LeetCode-Ransom Note

Given an arbitrary ransom note string and another string containing letters from all the magazines, write a function that will return true if the ransom note can be constructed from the magazines ; otherwise, it will return false.

Each letter in the magazine string can only be used once in your ransom note.

Note:
You may assume that both strings contain only lowercase letters.

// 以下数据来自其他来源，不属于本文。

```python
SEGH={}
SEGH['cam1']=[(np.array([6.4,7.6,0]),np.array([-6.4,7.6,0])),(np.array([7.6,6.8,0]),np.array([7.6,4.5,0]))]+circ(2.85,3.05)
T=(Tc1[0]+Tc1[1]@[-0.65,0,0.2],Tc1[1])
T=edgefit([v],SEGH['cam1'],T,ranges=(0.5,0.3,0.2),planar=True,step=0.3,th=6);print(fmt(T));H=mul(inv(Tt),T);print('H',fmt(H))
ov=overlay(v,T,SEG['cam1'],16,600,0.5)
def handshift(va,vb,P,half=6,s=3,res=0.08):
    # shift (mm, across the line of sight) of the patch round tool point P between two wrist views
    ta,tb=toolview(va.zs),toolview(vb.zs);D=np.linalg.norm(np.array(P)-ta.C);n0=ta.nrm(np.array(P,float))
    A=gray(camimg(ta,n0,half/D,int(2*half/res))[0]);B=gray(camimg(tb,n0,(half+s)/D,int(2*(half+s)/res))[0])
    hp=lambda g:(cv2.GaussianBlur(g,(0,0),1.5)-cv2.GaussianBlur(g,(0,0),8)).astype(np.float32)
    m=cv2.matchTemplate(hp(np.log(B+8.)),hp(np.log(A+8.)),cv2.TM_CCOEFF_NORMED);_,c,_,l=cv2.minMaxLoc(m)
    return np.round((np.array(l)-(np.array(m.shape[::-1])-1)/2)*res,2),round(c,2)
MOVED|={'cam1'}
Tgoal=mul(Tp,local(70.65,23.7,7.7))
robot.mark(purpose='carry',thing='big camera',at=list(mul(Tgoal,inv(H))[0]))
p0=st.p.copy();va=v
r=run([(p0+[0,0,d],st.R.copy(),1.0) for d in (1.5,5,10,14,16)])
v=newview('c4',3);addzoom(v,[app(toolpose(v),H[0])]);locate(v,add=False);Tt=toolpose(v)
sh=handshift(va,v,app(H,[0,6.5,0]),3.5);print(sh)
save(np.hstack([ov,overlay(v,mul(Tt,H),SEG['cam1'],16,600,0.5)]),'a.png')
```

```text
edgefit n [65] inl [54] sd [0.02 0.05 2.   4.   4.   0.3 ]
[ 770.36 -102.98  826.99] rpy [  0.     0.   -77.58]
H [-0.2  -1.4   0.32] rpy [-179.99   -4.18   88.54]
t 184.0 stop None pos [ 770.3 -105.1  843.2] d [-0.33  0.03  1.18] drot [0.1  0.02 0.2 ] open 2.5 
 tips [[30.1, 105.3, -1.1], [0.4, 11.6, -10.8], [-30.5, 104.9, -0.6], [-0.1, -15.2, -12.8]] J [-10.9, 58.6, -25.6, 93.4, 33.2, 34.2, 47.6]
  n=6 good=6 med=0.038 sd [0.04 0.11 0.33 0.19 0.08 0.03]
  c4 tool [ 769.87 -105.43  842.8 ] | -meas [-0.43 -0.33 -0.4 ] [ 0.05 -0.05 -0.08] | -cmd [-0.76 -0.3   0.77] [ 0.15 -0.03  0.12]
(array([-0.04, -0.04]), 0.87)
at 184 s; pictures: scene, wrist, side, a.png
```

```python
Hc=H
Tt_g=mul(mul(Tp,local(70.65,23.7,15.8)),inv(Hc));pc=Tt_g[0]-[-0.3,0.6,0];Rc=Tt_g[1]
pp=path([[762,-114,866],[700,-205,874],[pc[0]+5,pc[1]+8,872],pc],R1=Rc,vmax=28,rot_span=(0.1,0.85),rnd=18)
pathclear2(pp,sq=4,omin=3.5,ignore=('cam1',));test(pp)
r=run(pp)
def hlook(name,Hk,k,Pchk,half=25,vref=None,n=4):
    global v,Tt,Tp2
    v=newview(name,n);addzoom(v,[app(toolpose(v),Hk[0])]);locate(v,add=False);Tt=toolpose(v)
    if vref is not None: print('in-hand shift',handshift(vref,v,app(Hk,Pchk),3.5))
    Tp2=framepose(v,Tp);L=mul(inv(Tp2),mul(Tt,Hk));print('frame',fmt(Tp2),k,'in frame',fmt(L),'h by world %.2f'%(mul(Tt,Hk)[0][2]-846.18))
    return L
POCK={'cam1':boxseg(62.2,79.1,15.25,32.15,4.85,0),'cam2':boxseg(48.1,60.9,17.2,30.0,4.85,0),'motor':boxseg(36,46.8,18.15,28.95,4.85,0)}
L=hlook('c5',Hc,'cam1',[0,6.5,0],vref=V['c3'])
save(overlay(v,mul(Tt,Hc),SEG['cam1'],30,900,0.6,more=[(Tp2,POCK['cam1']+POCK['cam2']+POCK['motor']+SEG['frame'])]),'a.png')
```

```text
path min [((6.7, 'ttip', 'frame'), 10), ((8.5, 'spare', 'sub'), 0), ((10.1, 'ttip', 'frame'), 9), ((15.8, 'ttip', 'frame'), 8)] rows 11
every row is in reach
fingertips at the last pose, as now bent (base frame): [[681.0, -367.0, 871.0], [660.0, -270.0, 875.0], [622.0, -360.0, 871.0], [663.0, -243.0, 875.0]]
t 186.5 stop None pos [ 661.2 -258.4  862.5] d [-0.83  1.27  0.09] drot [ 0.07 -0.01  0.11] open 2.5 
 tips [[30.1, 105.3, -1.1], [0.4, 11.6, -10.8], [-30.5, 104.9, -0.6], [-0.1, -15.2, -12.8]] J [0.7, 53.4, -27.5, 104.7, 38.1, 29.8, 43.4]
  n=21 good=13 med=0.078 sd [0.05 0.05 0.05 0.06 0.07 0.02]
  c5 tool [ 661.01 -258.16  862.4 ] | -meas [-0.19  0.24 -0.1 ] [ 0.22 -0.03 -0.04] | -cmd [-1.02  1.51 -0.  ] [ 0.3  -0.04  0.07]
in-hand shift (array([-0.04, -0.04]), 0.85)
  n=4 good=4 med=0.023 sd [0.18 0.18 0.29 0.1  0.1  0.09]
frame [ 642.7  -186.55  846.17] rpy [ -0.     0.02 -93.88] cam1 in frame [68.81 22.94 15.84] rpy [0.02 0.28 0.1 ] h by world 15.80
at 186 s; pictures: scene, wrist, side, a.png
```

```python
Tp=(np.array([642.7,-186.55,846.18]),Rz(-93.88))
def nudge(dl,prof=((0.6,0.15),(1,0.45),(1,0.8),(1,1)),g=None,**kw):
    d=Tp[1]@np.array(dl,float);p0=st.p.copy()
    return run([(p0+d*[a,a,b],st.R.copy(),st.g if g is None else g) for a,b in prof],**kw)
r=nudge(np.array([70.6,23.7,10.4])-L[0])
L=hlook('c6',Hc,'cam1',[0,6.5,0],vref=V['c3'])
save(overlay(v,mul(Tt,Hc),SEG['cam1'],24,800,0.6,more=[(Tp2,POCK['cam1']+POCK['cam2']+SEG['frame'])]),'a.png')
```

canConstruct("a", "b") -> false
canConstruct("aa", "ab") -> false
canConstruct("aa", "aab") -> true

开26个数组存入magzine字母的数目，每个位置存对应字母的数目；

对ransom字符串来说，每读一个字母，则将对应位置的字母数目减一，如果某个字母数目小于0了，则表明字母不够用，从而返回false；否则返回true。

 

class Solution {
    public boolean canConstruct(String ransomNote, String magazine) {
        int[] charCount = new int[26];
        for(int i=0; i<magazine.length(); i++){
            charCount[magazine.charAt(i) - 'a']++;
        }
        for (int i=0; i< ransomNote.length(); i++){
            charCount[ransomNote.charAt(i)- 'a']--;
            if(charCount[ransomNote.charAt(i)- 'a']<0){
                return false;
            }
        }
        return true;
        
    }
}

 另一种用hashmap的解法：

class Solution {
    public boolean canConstruct(String ransomNote, String magazine) {
        Map<Character, Integer> map = new HashMap();
        for (int i=0; i< magazine.length(); i++){
            char c = magazine.charAt(i);
            if(map.containsKey(c)){
                int value = map.get(c);
                map.put(c, value+1);
            }
            else{
                map.put(c,1);
            }
        }
        for(int i=0; i<ransomNote.length(); i++){
            char c = ransomNote.charAt(i);
            if(!map.containsKey(c)){
                return false;
            }
            else {
                if(map.get(c)== 0){
                    return false;
                }
                else{
                    map.put(c,map.get(c)-1);
                }
                
            }
        }
        return true;
    }
}